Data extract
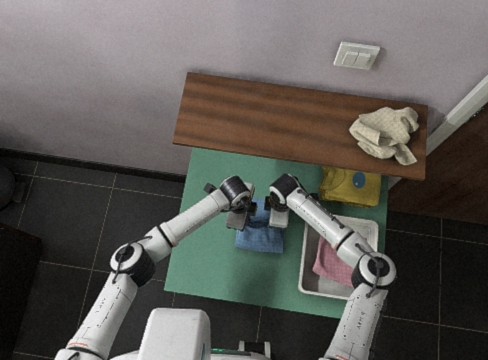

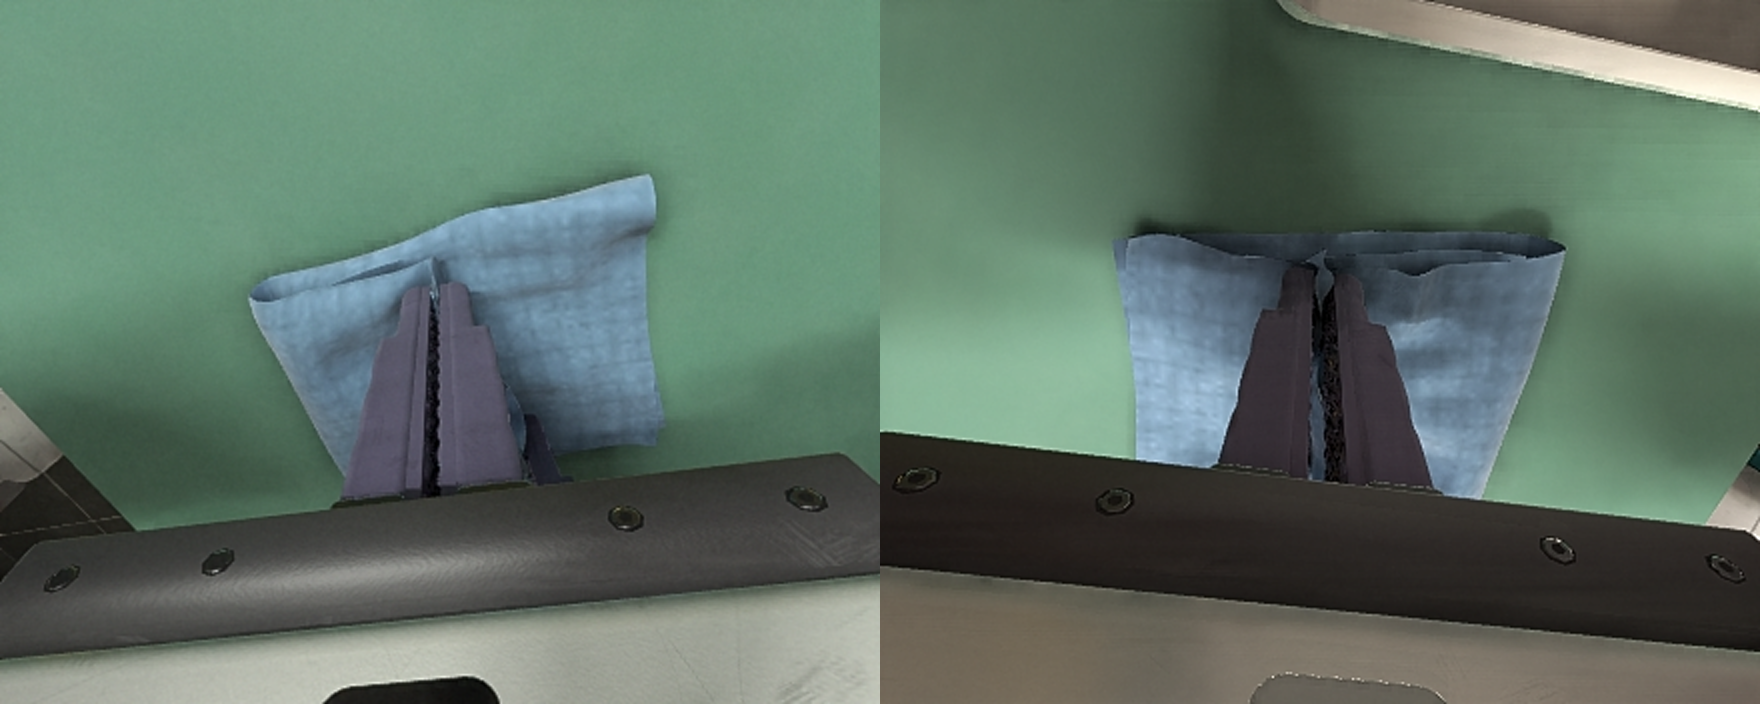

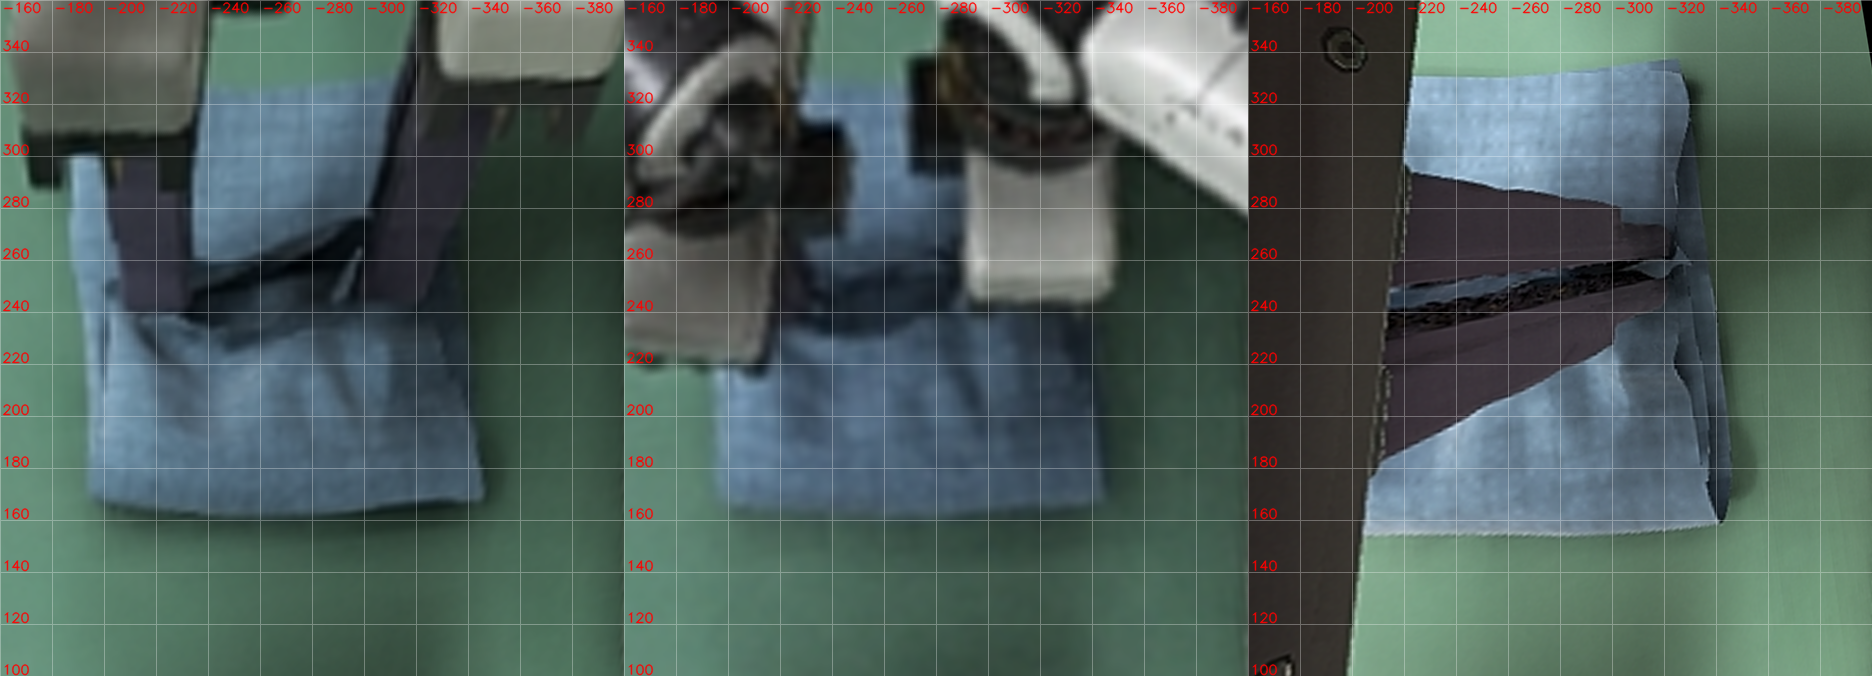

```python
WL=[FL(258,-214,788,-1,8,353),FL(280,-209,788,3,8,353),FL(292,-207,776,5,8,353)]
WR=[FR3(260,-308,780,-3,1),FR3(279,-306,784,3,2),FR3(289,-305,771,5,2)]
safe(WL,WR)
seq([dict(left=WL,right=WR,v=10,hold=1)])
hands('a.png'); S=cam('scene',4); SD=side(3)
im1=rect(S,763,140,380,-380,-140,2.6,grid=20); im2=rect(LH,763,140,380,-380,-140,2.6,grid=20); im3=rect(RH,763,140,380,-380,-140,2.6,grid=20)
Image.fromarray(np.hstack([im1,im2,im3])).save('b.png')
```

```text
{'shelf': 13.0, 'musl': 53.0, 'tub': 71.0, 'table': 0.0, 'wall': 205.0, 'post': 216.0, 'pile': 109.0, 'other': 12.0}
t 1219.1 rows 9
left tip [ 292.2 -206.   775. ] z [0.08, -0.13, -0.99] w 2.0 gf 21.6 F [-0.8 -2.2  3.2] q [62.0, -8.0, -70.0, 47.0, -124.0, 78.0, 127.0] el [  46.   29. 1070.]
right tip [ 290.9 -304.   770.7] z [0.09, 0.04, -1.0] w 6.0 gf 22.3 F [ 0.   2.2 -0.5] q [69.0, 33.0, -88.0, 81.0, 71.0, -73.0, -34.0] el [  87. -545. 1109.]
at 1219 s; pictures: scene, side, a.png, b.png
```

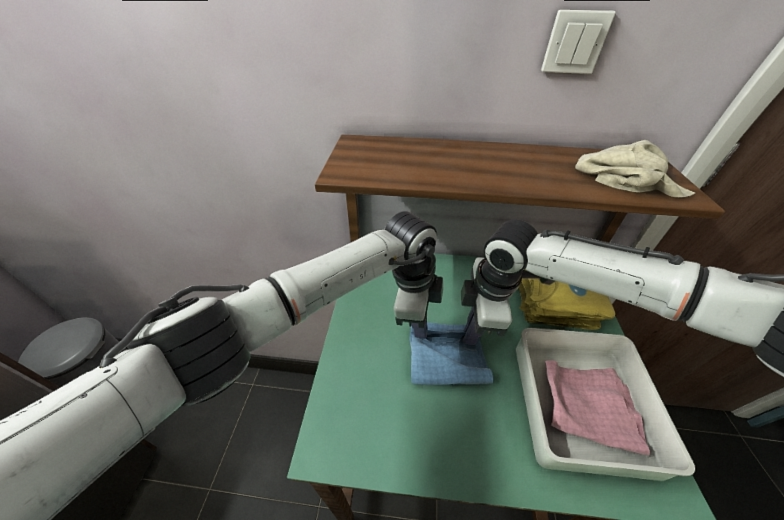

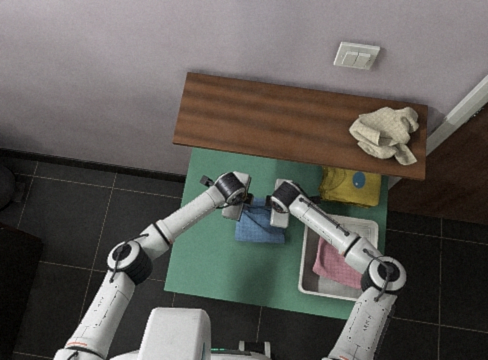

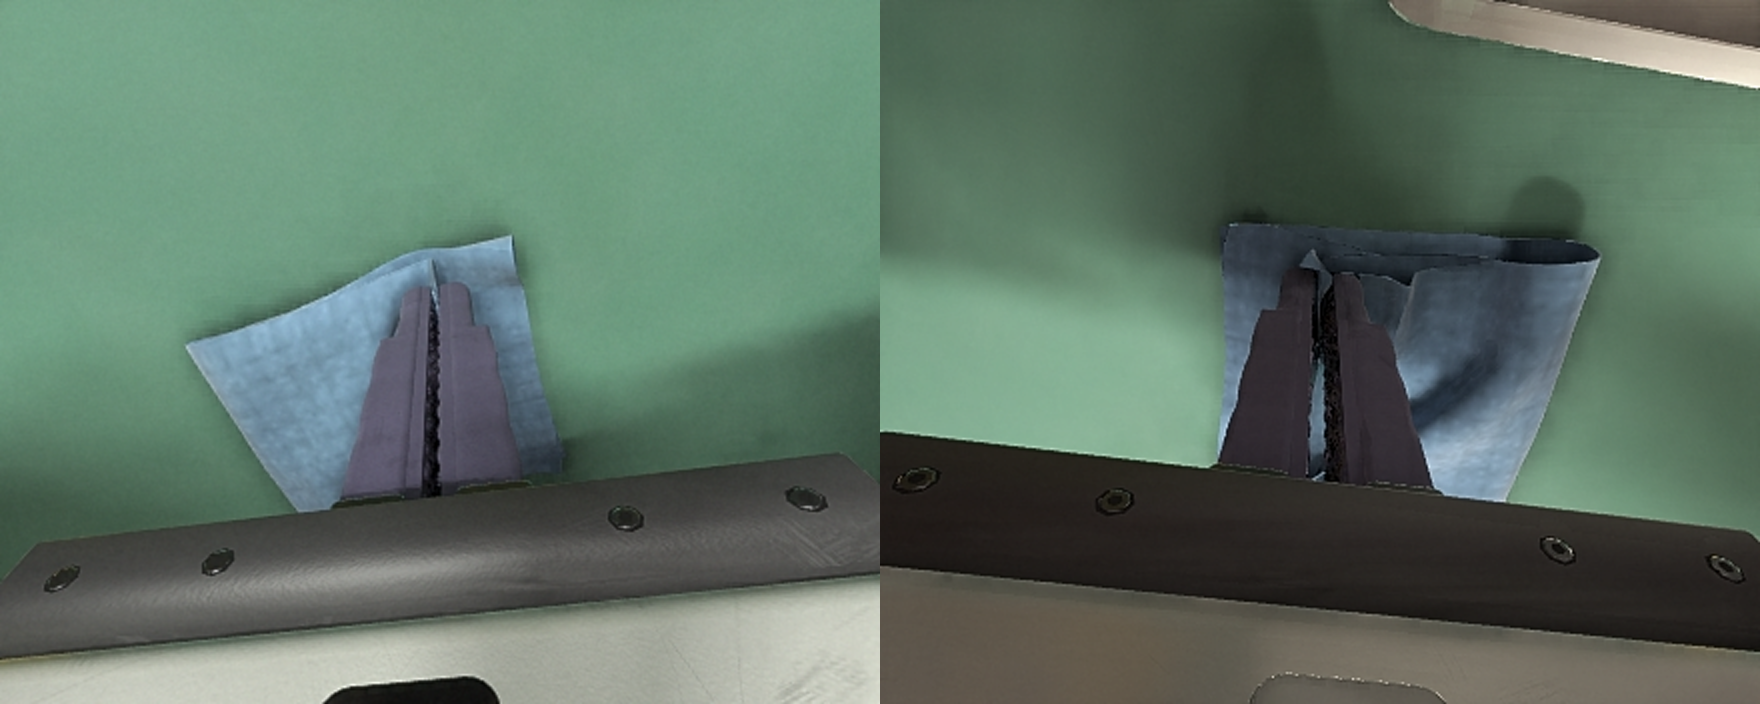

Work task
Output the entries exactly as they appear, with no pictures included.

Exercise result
```python
WL=[FL(258,-214,788,-1,8,353),FL(280,-209,788,3,8,353),FL(292,-207,776,5,8,353)]
WR=[FR3(260,-308,780,-3,1),FR3(279,-306,784,3,2),FR3(289,-305,771,5,2)]
safe(WL,WR)
seq([dict(left=WL,right=WR,v=10,hold=1)])
hands('a.png'); S=cam('scene',4); SD=side(3)
im1=rect(S,763,140,380,-380,-140,2.6,grid=20); im2=rect(LH,763,140,380,-380,-140,2.6,grid=20); im3=rect(RH,763,140,380,-380,-140,2.6,grid=20)
Image.fromarray(np.hstack([im1,im2,im3])).save('b.png')
```

```text
{'shelf': 13.0, 'musl': 53.0, 'tub': 71.0, 'table': 0.0, 'wall': 205.0, 'post': 216.0, 'pile': 109.0, 'other': 12.0}
t 1219.1 rows 9
left tip [ 292.2 -206.   775. ] z [0.08, -0.13, -0.99] w 2.0 gf 21.6 F [-0.8 -2.2  3.2] q [62.0, -8.0, -70.0, 47.0, -124.0, 78.0, 127.0] el [  46.   29. 1070.]
right tip [ 290.9 -304.   770.7] z [0.09, 0.04, -1.0] w 6.0 gf 22.3 F [ 0.   2.2 -0.5] q [69.0, 33.0, -88.0, 81.0, 71.0, -73.0, -34.0] el [  87. -545. 1109.]
at 1219 s; pictures: scene, side, a.png, b.png
```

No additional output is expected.